Besides, the great thing about Lemmy is that it's not Reddit. It has a whole different vibe. I think it's worth maintaining that.

[–] DrTautology@lemmy.world -1 points 1 year ago

No that's not what I'm trying to say. I'm saying that content creators on Reddit are already being fucked. The only perceivable benefit they get from Reddit is exposure. So I would argue that reposting their content on other platforms benefits them. It can also be done in a respectful and ethical way—providing attributions for example.

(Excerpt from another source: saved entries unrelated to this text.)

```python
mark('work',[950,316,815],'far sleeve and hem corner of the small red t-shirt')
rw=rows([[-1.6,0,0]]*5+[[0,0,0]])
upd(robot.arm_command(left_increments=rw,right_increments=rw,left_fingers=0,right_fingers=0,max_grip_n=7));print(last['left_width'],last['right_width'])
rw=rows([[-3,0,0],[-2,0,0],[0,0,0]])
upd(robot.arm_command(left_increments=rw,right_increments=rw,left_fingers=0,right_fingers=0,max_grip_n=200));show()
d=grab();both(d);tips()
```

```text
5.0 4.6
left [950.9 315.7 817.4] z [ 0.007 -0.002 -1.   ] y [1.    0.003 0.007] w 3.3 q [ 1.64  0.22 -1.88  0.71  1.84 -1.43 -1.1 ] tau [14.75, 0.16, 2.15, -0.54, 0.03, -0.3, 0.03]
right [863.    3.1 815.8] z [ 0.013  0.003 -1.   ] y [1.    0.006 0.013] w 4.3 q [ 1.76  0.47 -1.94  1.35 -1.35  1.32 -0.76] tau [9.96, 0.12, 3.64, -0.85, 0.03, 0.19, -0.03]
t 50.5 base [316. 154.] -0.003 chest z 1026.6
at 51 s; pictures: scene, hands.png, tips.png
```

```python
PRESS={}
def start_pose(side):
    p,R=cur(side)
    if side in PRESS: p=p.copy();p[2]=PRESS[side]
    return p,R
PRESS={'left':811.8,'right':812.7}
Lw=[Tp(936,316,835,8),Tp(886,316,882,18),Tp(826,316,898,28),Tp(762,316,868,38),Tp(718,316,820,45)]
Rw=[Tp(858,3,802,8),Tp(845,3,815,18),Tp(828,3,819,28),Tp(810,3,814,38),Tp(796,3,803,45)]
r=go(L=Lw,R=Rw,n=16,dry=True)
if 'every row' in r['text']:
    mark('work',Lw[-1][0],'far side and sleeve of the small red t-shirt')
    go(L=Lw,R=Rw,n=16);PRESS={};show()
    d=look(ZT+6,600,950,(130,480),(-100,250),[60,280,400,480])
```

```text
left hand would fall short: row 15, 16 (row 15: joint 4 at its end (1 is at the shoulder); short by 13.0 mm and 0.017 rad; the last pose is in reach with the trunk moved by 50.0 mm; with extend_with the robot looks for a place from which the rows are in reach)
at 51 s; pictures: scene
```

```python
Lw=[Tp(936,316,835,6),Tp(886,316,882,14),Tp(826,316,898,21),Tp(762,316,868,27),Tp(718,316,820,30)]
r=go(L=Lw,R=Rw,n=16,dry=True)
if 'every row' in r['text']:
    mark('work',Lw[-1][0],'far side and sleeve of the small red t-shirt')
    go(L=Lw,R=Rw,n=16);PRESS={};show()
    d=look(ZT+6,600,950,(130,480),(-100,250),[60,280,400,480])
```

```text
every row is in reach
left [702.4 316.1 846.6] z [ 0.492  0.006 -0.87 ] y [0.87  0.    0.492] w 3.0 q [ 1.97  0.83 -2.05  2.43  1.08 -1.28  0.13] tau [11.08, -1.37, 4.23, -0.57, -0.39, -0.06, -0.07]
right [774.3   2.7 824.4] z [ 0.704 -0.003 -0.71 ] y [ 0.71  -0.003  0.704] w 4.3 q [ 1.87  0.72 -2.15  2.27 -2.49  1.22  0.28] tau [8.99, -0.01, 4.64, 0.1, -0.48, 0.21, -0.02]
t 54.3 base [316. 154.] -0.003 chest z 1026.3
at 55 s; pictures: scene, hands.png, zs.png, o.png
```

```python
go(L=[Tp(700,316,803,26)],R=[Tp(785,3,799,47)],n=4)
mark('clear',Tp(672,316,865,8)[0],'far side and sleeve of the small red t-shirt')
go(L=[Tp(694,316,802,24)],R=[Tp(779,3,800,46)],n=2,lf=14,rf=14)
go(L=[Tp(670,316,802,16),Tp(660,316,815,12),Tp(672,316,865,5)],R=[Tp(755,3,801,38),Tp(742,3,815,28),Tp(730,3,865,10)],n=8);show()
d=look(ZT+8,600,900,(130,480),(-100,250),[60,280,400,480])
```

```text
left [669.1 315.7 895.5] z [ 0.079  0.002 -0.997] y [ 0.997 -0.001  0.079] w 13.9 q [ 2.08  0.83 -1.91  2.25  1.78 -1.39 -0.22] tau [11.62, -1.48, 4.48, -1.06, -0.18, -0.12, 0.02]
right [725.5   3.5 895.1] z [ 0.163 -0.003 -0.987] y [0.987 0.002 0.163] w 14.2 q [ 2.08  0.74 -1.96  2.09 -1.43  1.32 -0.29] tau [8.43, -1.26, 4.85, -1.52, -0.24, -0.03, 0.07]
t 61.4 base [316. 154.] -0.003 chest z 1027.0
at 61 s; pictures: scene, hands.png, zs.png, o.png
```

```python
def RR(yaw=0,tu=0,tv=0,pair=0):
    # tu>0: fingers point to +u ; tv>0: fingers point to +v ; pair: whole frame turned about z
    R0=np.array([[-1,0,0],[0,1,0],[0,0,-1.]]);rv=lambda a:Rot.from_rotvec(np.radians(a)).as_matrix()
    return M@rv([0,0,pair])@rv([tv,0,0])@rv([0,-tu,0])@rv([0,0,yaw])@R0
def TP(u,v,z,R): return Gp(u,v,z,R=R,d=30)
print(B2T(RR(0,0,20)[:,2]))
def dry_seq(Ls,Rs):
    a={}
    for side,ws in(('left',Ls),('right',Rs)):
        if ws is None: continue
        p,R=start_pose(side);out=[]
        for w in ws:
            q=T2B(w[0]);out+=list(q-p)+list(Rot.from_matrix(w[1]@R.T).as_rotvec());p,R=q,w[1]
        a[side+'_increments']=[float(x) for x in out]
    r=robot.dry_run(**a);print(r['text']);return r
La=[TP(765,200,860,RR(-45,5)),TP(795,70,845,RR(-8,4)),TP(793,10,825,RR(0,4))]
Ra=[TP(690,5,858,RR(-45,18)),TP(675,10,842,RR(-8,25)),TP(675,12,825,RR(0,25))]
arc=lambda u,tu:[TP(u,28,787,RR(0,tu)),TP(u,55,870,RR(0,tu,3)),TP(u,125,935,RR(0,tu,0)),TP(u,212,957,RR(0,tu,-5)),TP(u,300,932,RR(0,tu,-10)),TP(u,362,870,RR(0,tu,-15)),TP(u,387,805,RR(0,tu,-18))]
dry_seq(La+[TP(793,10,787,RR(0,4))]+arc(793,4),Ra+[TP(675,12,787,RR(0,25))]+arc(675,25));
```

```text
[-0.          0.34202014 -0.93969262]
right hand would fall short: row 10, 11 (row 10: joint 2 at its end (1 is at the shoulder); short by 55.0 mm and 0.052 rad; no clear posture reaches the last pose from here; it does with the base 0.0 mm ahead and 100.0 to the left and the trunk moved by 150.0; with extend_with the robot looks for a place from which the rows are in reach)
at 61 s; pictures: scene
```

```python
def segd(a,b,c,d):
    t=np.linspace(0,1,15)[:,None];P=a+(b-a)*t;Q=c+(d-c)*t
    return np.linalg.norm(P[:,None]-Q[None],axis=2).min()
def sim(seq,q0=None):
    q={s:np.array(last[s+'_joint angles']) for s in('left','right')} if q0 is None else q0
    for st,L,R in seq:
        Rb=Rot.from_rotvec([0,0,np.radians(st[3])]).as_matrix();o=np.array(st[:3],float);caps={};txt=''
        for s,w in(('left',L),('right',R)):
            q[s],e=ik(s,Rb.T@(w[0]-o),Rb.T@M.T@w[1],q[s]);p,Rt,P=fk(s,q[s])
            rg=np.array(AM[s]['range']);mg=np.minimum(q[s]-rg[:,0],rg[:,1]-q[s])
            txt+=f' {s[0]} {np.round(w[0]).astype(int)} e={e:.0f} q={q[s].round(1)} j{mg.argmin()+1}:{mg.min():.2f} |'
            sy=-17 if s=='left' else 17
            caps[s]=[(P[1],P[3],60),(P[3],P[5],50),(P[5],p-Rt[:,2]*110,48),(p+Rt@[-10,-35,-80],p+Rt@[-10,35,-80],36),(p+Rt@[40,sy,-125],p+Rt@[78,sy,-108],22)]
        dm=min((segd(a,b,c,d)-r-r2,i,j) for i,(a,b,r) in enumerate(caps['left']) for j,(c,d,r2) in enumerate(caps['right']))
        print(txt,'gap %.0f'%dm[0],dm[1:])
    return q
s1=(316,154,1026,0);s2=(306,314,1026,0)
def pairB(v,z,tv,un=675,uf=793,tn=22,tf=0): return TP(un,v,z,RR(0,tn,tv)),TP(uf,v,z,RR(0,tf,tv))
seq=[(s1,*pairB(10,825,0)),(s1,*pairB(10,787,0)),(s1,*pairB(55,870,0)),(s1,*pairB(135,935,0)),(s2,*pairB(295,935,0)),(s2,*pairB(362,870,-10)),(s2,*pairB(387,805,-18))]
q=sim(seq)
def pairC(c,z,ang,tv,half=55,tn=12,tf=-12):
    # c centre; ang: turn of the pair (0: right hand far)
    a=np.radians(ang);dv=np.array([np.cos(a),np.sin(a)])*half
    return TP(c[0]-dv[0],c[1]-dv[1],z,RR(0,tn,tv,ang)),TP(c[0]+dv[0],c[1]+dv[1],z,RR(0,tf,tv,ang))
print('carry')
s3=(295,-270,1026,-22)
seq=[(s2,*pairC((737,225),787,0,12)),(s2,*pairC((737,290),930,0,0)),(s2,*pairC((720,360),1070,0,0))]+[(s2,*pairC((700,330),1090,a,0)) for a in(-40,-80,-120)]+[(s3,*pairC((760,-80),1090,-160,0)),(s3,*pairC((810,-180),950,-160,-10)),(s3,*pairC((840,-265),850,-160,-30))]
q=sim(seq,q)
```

[–] RadDevon@lemmy.zip 1 points 1 year ago

Because they own the content and control over how it is distributed. They chose to grant it to reddit, and you have decided that also grants you a license, although it actually doesn't. You are taking it anyway which violates their rights to control their content and who may distribute it.

I agree with you that the users are being exploited by Reddit, but that doesn't mean that we can come in and further exploit them in the interest of trying to avenge them. That should be (and legally is) their choice to do or not to do.

And I also agree with you that the exploitation is the issue. The API stuff just shined a light on it (or should have anyway, but I also agree that it became just a footnote in the story).